To drive home his point that he is finished discussing his run in Boston, Valentine has purchased full-page advertisements in newspapers such as The Boston Globe, Boston Herald, Boston Metro and Providence Journal which will run on a daily basis throughout the baseball season. The spots will ask fans to kindly forget about 2012.
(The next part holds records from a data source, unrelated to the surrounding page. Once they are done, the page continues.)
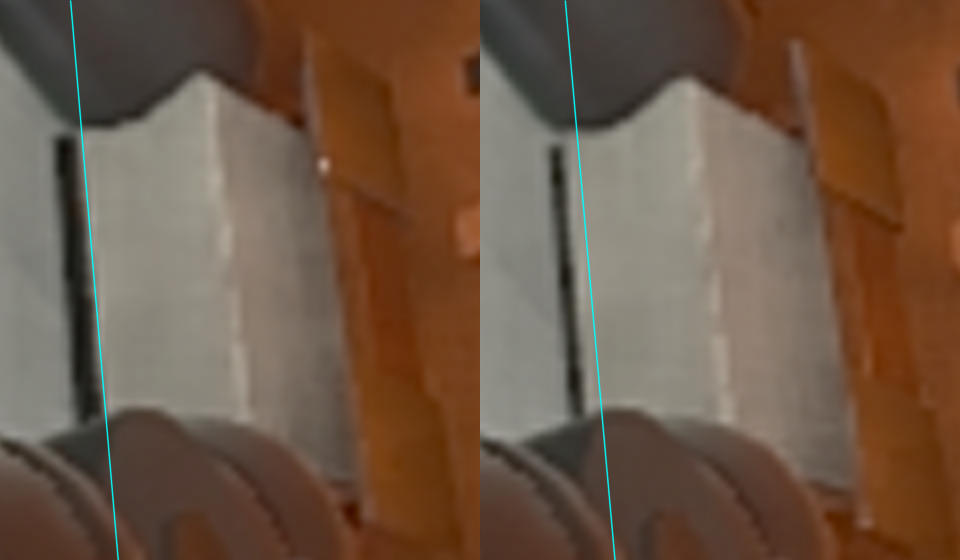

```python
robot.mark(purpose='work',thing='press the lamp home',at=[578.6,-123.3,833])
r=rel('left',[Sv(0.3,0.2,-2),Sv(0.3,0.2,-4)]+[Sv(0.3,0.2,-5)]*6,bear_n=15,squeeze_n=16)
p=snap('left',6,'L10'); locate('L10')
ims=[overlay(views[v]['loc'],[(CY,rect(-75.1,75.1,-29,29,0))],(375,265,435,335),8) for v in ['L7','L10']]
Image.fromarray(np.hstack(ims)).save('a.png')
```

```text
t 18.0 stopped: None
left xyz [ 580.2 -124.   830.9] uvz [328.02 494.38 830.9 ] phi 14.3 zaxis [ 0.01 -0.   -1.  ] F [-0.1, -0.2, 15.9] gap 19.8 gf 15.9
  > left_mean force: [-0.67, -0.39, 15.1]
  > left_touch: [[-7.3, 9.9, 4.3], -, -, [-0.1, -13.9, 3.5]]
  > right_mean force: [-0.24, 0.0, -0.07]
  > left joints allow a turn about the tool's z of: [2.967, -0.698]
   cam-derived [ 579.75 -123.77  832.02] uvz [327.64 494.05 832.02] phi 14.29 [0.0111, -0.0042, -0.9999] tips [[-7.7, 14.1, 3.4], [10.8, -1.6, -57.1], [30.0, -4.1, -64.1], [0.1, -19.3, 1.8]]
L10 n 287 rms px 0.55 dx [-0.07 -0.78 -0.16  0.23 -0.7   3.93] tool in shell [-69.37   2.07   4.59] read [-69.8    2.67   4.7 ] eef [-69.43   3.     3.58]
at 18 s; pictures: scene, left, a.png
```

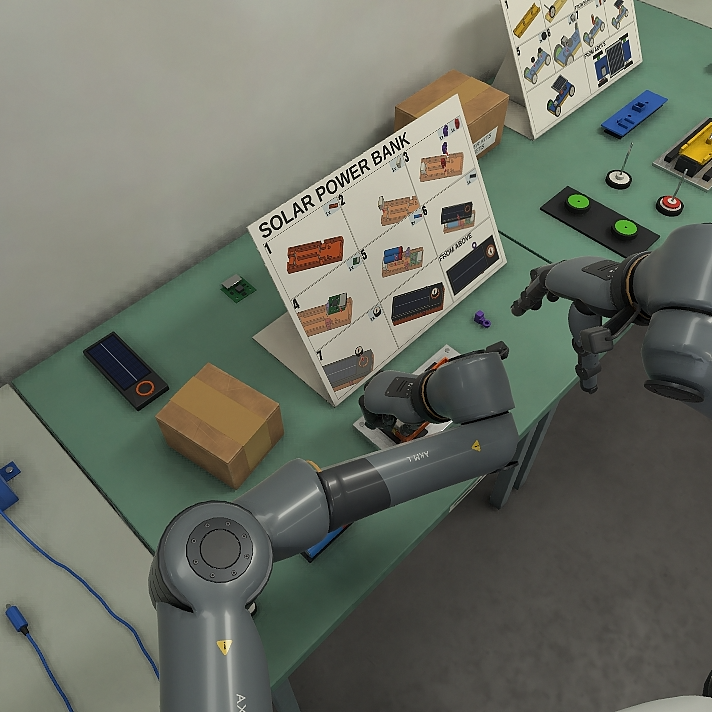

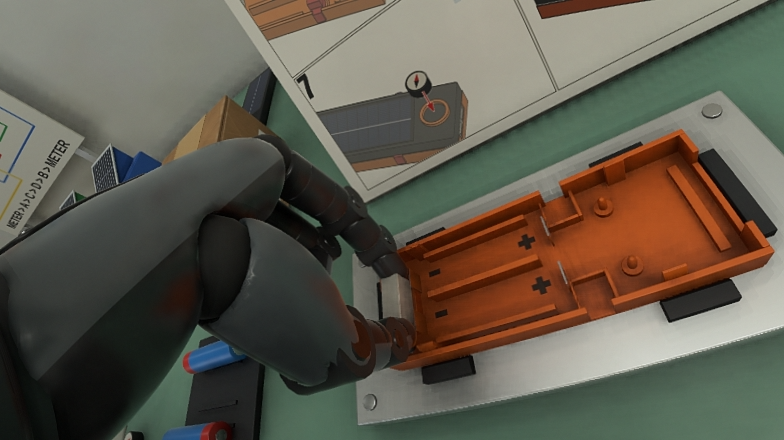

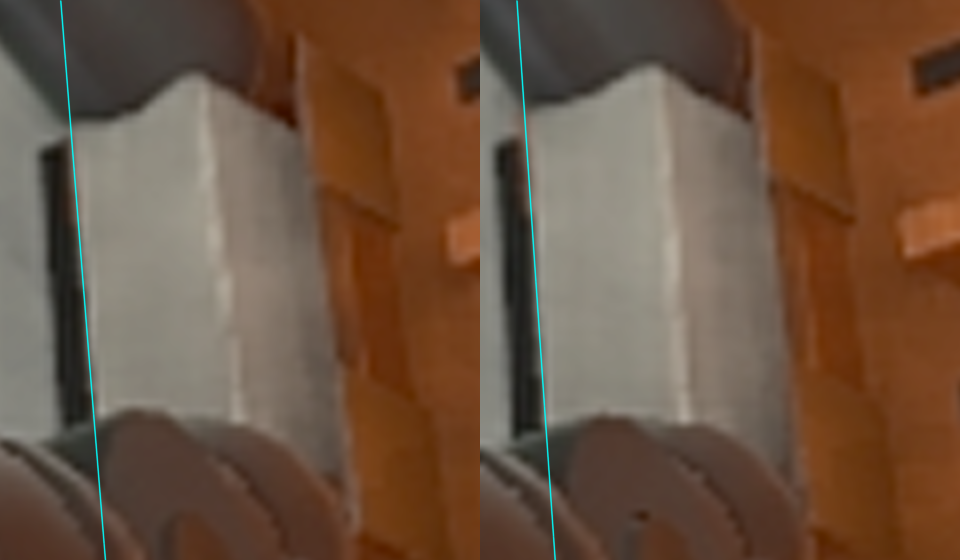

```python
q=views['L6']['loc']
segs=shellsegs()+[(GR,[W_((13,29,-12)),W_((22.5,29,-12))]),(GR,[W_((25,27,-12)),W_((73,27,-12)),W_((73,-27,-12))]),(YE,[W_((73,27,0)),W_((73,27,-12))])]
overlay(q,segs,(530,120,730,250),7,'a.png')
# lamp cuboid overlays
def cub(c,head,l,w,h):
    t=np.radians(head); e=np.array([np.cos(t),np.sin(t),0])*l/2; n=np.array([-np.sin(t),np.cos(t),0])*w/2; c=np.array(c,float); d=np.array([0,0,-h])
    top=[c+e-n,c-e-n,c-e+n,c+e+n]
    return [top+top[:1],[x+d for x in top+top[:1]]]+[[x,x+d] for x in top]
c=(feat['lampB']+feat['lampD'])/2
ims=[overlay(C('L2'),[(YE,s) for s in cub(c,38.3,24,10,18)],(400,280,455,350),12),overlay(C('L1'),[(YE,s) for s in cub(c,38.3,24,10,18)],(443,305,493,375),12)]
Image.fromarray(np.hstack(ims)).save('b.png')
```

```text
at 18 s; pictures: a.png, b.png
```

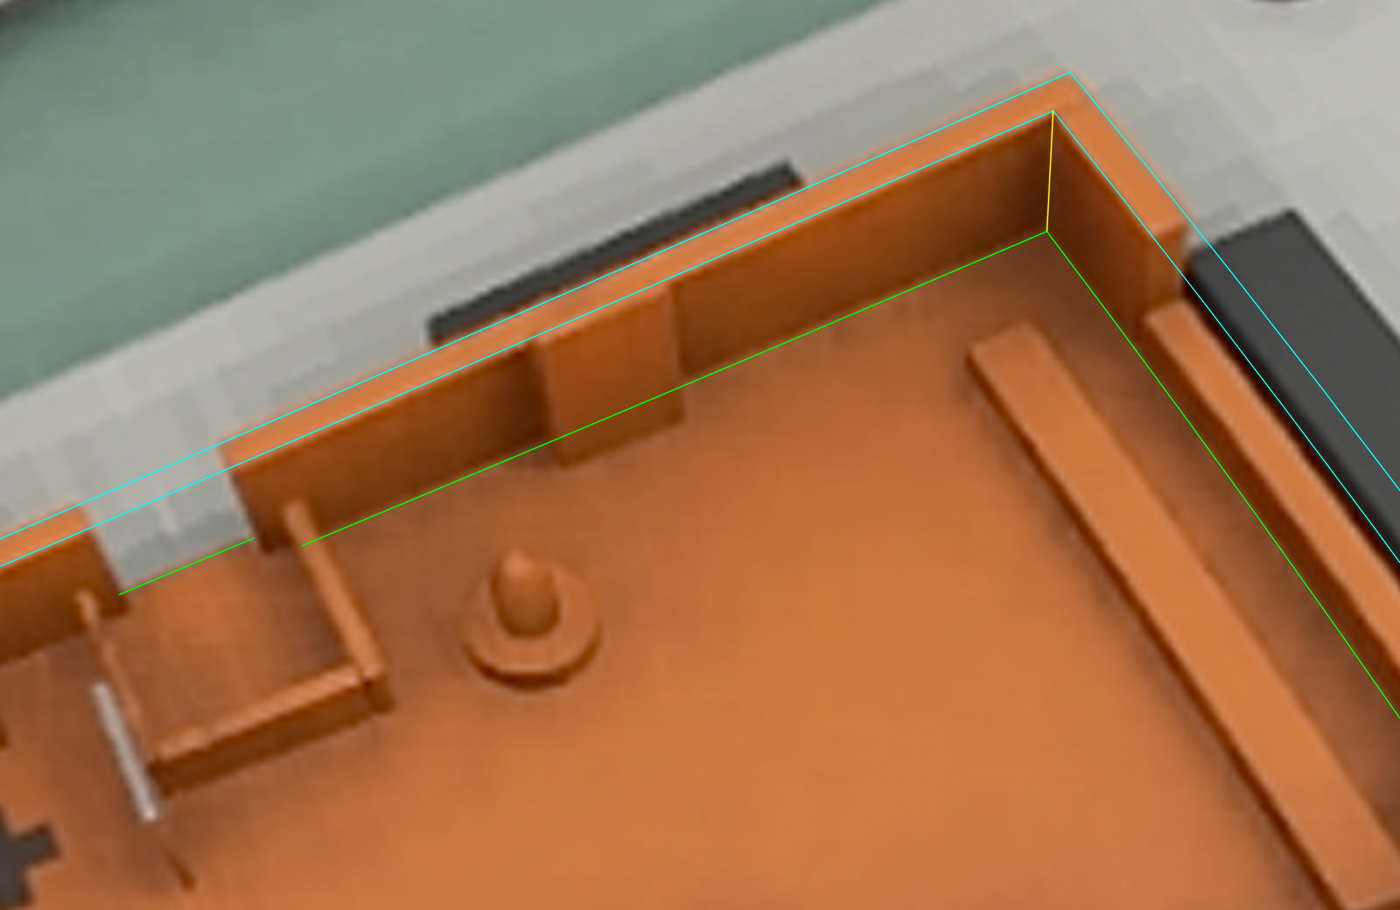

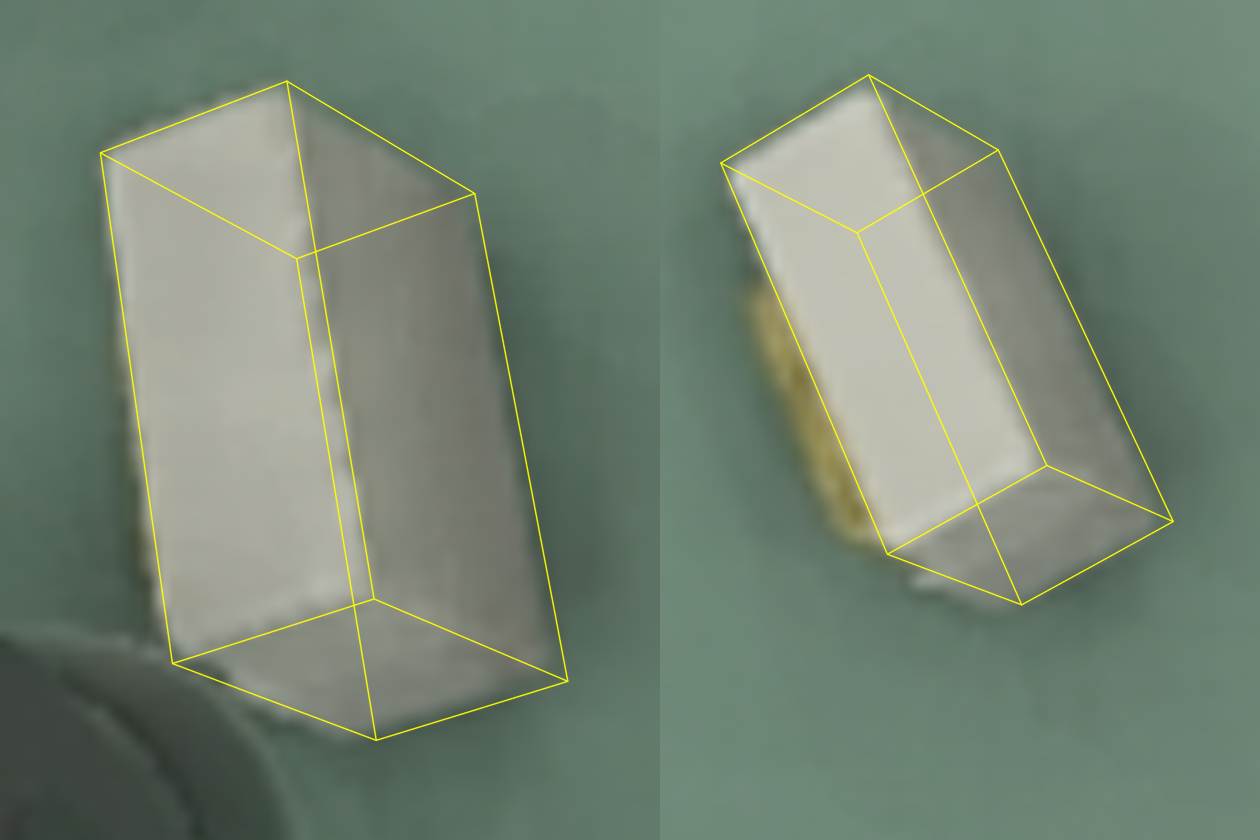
“The point of this ad campaign is, I want everyone to know it’s over now. I am finished talking about it. Starting now. That’s what this is about. These newspaper ads will remind everybody on a daily basis that I don’t think about Boston anymore. Starting right now. I swear. I want fans to open the sports section every day and see my face staring at them and just know I have moved on. Today is a new day. Tomorrow is, too.”

The viral campaign won’t stop there.

“We’ve got some YouTube videos and things that I’m going to post to a Facebook page. I’ll also be appearing at various bookstores around New England to autograph copies of Dan Shaughnessy’s biography of my predecessor, Terry Francona. Oh yeah, also, television ads will run after the top halves of the first, third, fifth and eighth innings of each NESN telecast. That will be a series where I’ll talk about things that happened last year and why they don’t matter anymore. And yes, there is a breakfast cereal in the works too.”

An official press release will be blasted later today providing Valentine’s cell phone number in order to field any and all future inquiries about his time as Red Sox manager, which he is now finished discussing.